I hope we’re agreed that this is a very big deal.
I gave myself an hour to calm down, then wrote an email to the principal, still careful with my word choice. For one thing, I was “surprised and disappointed” that this had happened. Why? Because I do not want to waste a milligram of effort defending my tone. “Disappointed” is the go-to word in these situations. If you’re “furious,” the other person stops listening and starts defending. Disappointment says, “I expected more from you, and you let me down.” When someone expresses disappointment in me, I’m mortified and immediately begin trying to make it right. It’s an action word.
I also amended my desire to see Warner slowly strangled with the strings of a thousand Steinways (in the email, if not in the darkest corner of my heart). I made it clear that I was very unhappy and asked to meet with them both, very soon.

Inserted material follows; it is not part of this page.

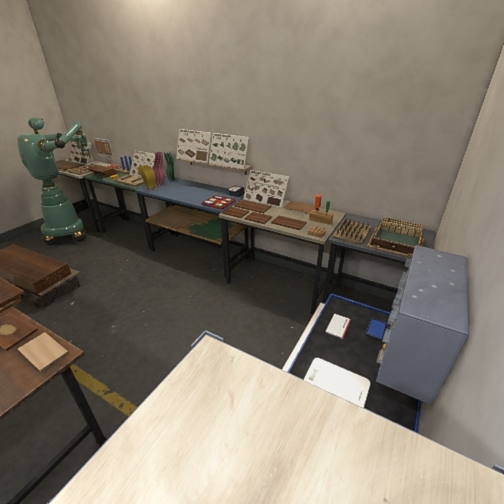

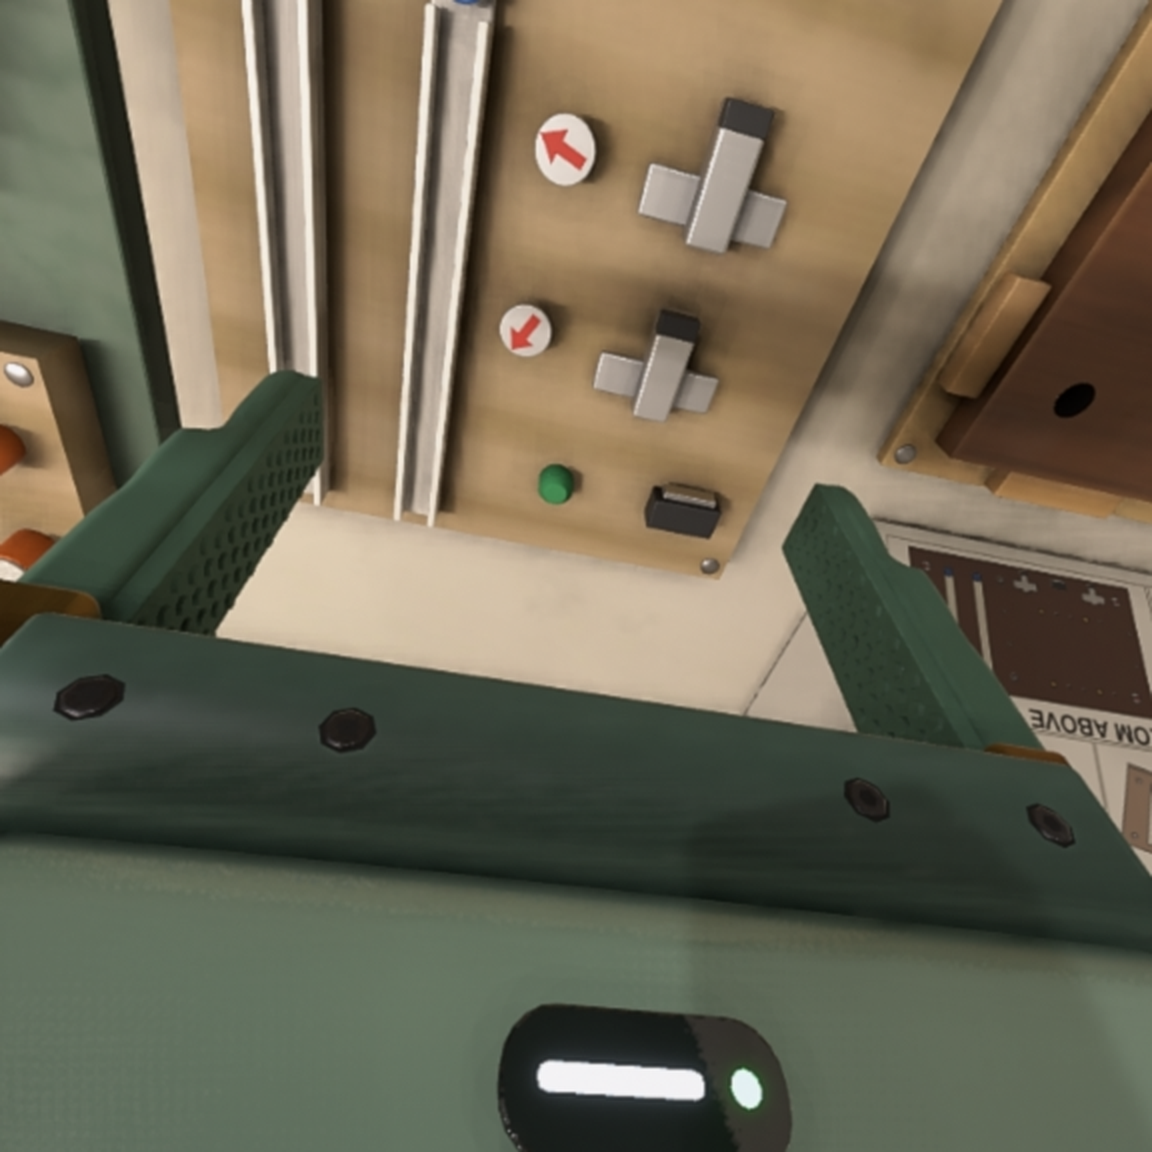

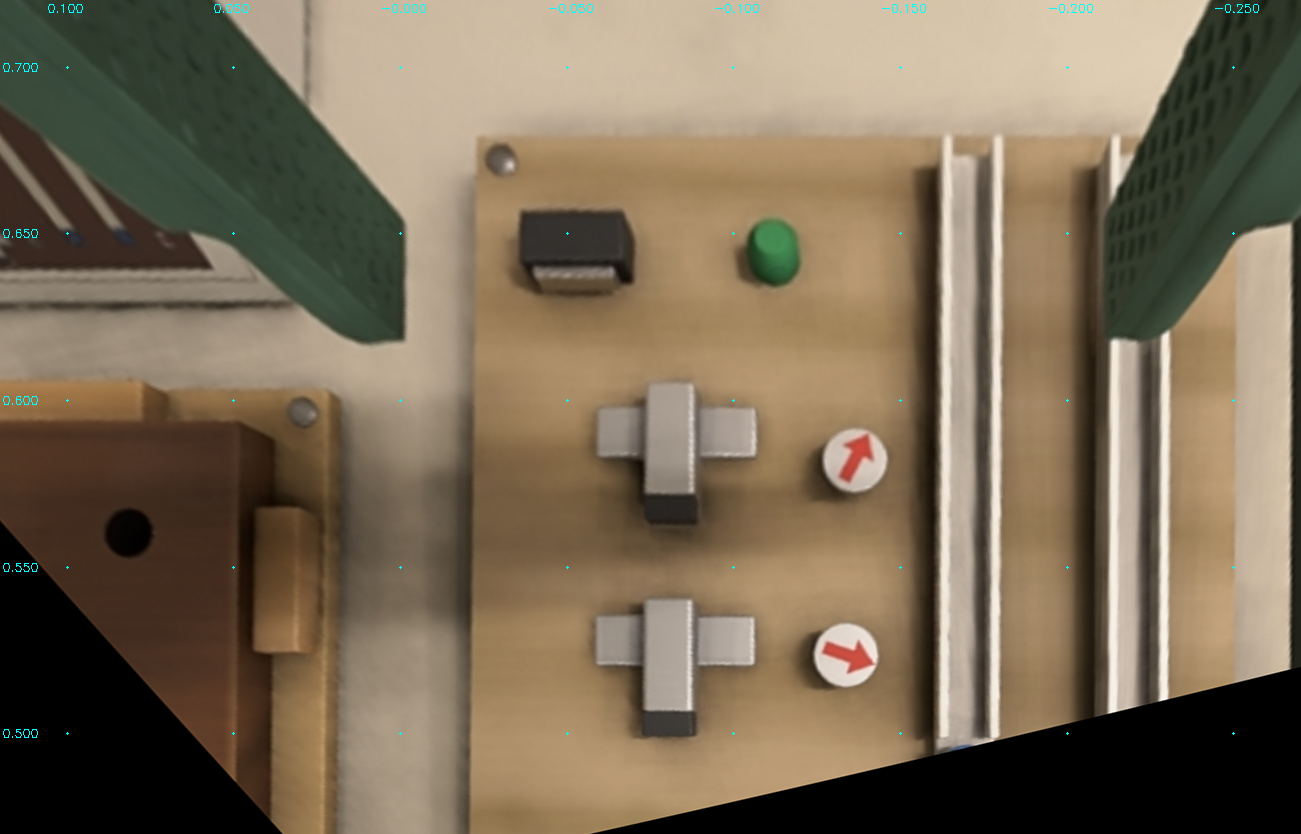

As I expected, Mr. Robinson was completely mortified when he heard what had happened. He had not spoken to Warner after our meeting, he said in his reply, “because I assumed that I would be the only staff member discussing the broadcast content with Delaney.” A reasonable assumption. Instead, he had used my input to be sure his interview questions gave Delaney the maximum ability to openly express her ideas. He simply hadn’t counted on Warner taking advantage of the two minutes he stepped into the hallway to push her agenda. There was still only one real perp in this and one clear ally.
No matter how the meeting went, I knew this would make a serious mark on her next performance evaluation. Of course we wanted a whole lot more than that.
We wanted an abject, unequivocal apology from Ms. Warner.
We wanted a school-wide statement explaining what happened and describing the real nature of Laney’s accomplishment.
We wanted Ms. Warner’s head on a platter.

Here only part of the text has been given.